What should I try next? Is there an option that I can set to get it to generate a log maybe?
Ok, I see the problem. I can send you a voe package that you can install and try.
pip install voe-0.1.0-cp39-cp39-win_amd64.whl --force-reinstall
And then, make sure to follow 2, 3, and 4th steps of my previous message.
If you let me know your email, I can share the voe package.
Thanks
OK, Yes I think it is working! now my challenge is to package this into an installable product Thank you for your help Will this team make this package available to the community at large? I hope so.
Yes, in next version of the release
Hi @uday610
I just encountered the same issue which the code returned nothing while no error occurred. Can you send me the updated voe package? Thanks
what model and flow you are running?
I am working on a TTS model GPT-SoVITS (https://github.com/RVC-Boss/GPT-SoVITS). Among its components, I only plan to optimize the transformer that predict latent speech tokens, the most time consuming part. Its has a pure gpt-2 structure but with kv-cache.
(P.S. I am kind of worried whether inputs with 0 length on certain axis might cause error during optimization. During the first time forward input k and v has zero sequence length)
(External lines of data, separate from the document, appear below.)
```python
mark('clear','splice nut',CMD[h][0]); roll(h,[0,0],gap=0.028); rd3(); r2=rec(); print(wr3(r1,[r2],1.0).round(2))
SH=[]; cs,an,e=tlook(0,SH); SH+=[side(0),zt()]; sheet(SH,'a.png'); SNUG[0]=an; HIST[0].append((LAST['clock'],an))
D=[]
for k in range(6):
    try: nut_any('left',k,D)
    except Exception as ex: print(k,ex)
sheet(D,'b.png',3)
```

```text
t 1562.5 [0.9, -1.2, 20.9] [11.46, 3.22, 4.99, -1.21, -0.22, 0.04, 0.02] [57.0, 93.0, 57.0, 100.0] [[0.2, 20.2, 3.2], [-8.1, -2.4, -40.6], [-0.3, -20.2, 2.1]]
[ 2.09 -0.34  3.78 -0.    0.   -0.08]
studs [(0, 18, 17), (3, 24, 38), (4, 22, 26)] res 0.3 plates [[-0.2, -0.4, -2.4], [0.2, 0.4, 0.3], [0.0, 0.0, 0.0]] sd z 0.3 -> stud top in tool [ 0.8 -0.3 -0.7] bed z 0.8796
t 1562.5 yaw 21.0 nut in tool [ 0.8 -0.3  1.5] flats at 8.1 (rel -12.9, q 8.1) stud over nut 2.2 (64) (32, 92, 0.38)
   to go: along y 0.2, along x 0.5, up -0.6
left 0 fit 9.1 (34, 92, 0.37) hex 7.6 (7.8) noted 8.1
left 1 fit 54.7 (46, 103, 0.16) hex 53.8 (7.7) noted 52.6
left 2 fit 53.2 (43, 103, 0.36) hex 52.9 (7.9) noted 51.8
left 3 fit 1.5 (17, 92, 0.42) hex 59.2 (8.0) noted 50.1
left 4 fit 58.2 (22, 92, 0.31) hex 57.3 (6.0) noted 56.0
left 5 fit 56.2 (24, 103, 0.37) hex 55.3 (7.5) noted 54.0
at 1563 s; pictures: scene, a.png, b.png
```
@uday610 I am following the opt-onnx flow, already produced dynamic quantized onnx model, and end up executing fail with no error message as well. Judging from rhenry74's case I'm just one step behind goal?
Yes, if you completely follow the OPT-ONNX flow including quantization as
dqconfig = AutoQuantizationConfig.avx512_vnni(is_static=False, per_channel=False, use_symmetric_activations=True, operators_to_quantize=["MatMul"],)
and then setting environment like OPT-ONNX flow, then let me know your email, I will share that EP version
@uday610 Sorry I forgot to set my email as public. Its a2576658523@163.com. And thanks for your aid!
How does one pick a pretrained model that will run on IPU? I'm trying to find one that will return embeddings. I got close to getting it working but it's like the runtime will not assign anything to IPU and falls back to CPU. Can anyone give advice on getting this model to work or recommend one that will?